Our eggs and those of many other species are not egg-shaped at all but spherical, and when you see human eggs under a microscope they look like tranquil suns with Kandinsky coronas behind them. Raindrops start life in the clouds not with the pear-shaped contours of a cartoon teardrop, but as liquid globes, aggregates of water molecules that have condensed around specks of dust or salt and then mutually clung themselves into the rounded path of least resistance. Only as the raindrops fall do they lose their symmetry, their bottoms often flattening out while their tops stay rounded, a shape some have likened to a hamburger bun.
Sometimes roundness is purely a matter of physics. “The shape of any object represents the balance of two opposing forces,” explained Larry S. Liebovitch of the Center for Complex Systems and Brain Sciences at Florida Atlantic University. “You get things that are round when those forces are isotropic, that is, felt equally in all directions.”
isotropic: having physical properties that are the same regardless of the direction of measurement.
iso (equal) tropos (direction)
In precipitating clouds, water droplets are exceptionally sticky, as the lightly positive end of one water molecule seeks the lightly negative end of another. But, again, mutually hostile electrons put a limit on molecular intimacy, and the compromise conformation is shaped like a ball. “A sphere is the most compact way for an object to form itself,” said Denis Dutton, an evolutionary theorist at the University of Canterbury in New Zealand.

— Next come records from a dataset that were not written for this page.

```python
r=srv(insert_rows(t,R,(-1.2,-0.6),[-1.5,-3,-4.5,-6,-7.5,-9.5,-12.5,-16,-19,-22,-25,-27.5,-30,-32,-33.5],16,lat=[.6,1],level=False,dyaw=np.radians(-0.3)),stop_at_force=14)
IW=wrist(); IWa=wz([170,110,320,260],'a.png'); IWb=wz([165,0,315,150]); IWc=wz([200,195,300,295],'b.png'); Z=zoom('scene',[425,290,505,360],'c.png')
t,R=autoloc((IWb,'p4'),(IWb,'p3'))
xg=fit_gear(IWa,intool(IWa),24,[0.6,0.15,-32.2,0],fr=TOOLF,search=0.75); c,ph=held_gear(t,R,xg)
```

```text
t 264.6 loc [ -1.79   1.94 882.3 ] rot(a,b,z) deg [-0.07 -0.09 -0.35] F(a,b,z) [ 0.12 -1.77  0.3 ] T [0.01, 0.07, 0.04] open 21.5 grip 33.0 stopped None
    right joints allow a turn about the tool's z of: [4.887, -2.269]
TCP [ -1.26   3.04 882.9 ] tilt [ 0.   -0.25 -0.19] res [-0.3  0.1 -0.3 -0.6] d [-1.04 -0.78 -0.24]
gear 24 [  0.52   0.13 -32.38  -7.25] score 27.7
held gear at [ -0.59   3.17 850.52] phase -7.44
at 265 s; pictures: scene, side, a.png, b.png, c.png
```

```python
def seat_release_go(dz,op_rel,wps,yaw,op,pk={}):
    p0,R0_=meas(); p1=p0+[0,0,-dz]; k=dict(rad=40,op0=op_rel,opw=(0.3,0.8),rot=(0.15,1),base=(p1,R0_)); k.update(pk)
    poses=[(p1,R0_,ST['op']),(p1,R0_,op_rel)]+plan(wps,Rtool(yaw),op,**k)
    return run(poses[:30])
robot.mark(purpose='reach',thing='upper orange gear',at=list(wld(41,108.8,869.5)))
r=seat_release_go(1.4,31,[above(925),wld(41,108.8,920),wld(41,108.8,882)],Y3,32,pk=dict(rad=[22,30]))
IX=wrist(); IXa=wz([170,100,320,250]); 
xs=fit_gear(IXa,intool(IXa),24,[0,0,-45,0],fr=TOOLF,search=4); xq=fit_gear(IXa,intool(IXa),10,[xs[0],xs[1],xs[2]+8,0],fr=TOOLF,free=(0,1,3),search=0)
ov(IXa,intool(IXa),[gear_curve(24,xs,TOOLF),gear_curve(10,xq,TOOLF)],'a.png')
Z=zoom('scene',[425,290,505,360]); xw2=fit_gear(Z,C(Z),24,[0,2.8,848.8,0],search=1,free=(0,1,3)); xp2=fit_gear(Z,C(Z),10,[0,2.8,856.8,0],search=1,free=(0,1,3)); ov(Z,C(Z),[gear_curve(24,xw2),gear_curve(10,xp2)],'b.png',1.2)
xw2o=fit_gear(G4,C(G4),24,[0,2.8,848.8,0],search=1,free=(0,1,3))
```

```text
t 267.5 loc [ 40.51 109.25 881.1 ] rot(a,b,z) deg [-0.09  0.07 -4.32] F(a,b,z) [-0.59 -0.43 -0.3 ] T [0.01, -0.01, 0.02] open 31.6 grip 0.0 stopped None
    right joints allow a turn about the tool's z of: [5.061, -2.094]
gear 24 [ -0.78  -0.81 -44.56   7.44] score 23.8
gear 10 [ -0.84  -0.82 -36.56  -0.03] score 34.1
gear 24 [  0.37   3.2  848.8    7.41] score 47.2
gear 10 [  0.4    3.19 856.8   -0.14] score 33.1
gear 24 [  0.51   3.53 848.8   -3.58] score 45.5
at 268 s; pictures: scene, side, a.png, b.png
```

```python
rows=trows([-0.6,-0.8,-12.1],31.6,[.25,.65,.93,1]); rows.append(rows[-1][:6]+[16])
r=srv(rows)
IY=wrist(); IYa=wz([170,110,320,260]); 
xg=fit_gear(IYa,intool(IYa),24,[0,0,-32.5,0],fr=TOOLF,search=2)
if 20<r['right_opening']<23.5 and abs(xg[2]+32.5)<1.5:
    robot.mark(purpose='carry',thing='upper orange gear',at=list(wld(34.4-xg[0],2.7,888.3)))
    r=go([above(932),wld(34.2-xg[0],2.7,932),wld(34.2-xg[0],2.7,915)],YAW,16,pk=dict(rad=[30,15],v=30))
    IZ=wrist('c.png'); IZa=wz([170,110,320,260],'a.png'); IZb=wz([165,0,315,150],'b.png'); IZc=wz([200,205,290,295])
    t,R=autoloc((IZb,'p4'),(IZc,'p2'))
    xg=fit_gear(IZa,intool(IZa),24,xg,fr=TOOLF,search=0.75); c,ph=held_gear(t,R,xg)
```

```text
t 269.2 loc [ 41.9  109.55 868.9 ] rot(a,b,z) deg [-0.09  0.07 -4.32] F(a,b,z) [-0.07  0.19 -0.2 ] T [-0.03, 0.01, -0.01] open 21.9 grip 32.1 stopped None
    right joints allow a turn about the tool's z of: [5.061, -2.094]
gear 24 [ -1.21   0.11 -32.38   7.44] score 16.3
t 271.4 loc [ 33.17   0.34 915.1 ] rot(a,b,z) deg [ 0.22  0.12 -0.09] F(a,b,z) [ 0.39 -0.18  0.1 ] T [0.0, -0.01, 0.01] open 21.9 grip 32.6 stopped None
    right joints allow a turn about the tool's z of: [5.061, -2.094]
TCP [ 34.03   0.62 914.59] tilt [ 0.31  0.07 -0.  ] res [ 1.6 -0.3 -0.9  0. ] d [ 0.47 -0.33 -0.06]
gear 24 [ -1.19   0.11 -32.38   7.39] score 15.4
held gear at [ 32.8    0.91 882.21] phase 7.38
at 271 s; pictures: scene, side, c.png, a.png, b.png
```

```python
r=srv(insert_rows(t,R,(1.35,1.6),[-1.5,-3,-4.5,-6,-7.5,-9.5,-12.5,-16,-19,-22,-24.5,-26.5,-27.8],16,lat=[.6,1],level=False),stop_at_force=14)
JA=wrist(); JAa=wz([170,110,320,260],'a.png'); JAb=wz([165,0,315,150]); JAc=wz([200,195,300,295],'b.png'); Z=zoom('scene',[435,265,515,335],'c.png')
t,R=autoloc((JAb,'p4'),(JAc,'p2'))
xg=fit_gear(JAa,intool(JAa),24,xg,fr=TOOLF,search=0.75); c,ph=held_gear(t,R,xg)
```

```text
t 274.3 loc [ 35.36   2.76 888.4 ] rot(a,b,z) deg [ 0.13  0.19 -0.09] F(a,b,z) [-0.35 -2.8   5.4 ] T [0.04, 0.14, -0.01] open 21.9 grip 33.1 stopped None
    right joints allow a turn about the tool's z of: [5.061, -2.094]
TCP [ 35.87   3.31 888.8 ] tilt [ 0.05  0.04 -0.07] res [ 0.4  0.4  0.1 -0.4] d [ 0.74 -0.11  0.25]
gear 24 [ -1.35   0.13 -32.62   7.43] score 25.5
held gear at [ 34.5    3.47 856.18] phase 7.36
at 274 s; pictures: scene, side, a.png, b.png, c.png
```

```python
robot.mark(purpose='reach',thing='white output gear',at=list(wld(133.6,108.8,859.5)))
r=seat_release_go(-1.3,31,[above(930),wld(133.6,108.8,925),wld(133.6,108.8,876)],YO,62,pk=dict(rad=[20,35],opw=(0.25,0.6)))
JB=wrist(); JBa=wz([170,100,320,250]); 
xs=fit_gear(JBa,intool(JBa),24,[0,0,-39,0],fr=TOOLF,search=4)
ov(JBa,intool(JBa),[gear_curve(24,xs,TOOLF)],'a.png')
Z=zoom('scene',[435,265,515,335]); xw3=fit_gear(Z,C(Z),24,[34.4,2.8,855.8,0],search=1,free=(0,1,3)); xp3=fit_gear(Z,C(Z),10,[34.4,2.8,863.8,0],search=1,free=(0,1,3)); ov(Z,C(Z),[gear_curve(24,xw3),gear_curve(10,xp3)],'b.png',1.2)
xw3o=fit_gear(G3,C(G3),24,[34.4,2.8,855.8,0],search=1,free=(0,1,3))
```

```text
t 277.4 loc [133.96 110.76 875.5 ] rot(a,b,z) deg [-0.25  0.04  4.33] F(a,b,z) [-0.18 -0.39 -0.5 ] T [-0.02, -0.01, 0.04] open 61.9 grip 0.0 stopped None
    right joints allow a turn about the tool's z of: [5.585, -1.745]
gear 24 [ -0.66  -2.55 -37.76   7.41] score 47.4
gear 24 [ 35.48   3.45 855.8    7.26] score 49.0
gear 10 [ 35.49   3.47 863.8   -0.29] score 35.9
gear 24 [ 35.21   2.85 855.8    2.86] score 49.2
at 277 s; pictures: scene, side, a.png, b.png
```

A sphere is also tough. For a given surface area, it’s stronger than virtually any other shape.
The reliability of bubble wrap may help explain some of the round objects found among the living, where the shapes of body parts are assumed to have some relation to their purpose.
Yet scientists admit that they don’t always understand the evolutionary pressures that sculpture a given carbon-based shape.
While studying the cornea at Columbia University College of Physicians and Surgeons, Dr. Liebovitch became curious about why eyeballs are round. “It seemed like their most salient feature,” he said. He explored the options. To aid in focusing? But only a small region of the retina is involved in focusing, he said, and the whole spherical casing seems superfluous to the optical needs of that foveal patch. To enable the eye to roll easily in the socket and dart this way and that? But birds and other animals with fixed eyes still have bulging round eyeballs. “It’s not really clear what the reason is,” he said.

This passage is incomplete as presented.